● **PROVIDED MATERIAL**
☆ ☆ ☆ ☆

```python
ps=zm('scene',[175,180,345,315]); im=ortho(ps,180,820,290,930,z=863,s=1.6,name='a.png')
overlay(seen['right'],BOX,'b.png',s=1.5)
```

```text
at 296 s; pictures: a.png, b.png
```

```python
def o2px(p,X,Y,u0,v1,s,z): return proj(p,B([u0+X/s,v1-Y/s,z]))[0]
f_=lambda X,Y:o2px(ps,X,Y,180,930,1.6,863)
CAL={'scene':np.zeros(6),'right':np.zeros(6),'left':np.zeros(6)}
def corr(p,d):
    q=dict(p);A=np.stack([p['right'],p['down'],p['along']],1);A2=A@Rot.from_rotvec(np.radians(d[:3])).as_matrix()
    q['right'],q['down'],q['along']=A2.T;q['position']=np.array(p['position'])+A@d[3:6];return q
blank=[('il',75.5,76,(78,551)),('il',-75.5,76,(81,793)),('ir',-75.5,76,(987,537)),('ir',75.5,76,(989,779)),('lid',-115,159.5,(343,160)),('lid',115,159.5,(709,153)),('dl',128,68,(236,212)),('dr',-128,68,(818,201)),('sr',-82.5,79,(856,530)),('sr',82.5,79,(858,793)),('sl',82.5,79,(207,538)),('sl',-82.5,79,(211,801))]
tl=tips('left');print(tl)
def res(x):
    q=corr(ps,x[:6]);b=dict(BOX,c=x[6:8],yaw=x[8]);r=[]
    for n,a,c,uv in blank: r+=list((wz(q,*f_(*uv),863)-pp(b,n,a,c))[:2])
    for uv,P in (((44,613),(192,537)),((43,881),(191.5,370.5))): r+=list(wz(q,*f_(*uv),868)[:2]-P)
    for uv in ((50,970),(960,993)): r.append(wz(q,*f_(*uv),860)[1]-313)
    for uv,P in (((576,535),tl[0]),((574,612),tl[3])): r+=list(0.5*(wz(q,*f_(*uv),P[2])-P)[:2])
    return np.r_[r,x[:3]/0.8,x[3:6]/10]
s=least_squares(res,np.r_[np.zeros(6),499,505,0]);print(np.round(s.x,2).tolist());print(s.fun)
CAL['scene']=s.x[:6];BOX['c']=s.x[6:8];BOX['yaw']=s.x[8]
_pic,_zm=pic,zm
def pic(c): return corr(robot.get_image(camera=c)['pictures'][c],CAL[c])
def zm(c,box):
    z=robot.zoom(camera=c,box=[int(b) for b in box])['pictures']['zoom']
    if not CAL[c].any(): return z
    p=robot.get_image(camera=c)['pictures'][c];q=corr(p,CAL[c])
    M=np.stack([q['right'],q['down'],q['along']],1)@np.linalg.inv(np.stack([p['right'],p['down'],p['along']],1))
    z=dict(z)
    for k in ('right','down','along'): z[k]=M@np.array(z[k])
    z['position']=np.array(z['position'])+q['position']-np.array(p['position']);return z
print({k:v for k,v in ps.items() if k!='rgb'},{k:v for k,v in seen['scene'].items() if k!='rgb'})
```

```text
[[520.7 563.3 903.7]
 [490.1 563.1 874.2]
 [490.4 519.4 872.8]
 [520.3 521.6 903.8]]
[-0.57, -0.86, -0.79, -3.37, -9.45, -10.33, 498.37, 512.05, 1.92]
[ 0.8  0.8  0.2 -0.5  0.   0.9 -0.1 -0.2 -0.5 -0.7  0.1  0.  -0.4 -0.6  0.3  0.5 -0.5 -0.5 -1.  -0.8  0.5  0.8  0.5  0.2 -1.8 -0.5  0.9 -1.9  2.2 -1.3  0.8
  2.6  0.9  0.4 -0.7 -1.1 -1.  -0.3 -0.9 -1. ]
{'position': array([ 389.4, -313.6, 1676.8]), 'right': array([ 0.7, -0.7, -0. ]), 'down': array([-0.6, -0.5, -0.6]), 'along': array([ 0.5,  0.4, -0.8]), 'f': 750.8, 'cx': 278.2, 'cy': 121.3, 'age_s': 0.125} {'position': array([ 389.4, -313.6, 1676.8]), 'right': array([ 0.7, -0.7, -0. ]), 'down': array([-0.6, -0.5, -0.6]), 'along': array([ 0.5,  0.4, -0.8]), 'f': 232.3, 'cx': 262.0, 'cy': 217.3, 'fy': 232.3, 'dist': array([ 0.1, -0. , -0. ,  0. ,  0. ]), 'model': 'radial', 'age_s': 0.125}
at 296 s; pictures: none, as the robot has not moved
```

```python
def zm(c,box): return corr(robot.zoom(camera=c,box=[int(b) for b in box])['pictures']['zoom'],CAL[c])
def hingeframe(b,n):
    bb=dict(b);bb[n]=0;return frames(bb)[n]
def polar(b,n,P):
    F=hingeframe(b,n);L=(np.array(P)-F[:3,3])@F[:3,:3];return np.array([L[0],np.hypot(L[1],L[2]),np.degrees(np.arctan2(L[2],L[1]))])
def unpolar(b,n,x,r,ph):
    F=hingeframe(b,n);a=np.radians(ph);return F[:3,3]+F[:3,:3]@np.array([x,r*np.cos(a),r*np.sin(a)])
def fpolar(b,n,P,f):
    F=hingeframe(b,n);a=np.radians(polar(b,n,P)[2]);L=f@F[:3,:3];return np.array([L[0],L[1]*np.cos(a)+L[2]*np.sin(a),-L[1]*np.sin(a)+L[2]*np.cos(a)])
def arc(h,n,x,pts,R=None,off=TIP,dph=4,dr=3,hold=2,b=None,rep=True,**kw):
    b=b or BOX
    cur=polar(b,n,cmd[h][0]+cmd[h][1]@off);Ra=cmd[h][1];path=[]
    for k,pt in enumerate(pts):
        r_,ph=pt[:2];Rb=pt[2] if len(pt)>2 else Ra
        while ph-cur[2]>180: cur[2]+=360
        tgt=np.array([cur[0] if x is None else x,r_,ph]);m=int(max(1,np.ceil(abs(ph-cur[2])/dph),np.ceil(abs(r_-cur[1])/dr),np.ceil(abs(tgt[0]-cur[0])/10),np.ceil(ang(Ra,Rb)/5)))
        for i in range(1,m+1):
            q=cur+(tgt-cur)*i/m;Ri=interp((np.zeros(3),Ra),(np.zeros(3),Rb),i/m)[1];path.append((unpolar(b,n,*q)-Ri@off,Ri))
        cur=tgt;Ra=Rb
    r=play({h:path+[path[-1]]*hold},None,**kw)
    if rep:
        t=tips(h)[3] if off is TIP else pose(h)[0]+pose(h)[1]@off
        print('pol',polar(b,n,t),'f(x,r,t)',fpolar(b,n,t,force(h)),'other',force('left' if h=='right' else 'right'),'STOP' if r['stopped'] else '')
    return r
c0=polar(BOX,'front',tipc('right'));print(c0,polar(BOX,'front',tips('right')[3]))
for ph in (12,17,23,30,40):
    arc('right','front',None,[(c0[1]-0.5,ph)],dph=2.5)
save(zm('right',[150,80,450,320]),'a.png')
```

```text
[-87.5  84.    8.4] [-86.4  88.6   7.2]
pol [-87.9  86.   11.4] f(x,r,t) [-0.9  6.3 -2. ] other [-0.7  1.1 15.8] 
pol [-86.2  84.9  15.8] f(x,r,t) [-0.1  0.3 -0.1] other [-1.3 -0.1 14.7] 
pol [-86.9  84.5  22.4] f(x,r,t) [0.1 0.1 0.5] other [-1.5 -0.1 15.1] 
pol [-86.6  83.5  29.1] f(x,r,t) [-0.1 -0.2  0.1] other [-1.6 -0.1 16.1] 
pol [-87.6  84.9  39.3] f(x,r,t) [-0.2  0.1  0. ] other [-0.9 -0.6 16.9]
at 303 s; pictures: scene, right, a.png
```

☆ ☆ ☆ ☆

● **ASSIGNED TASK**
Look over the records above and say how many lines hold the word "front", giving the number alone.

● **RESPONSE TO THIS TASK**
2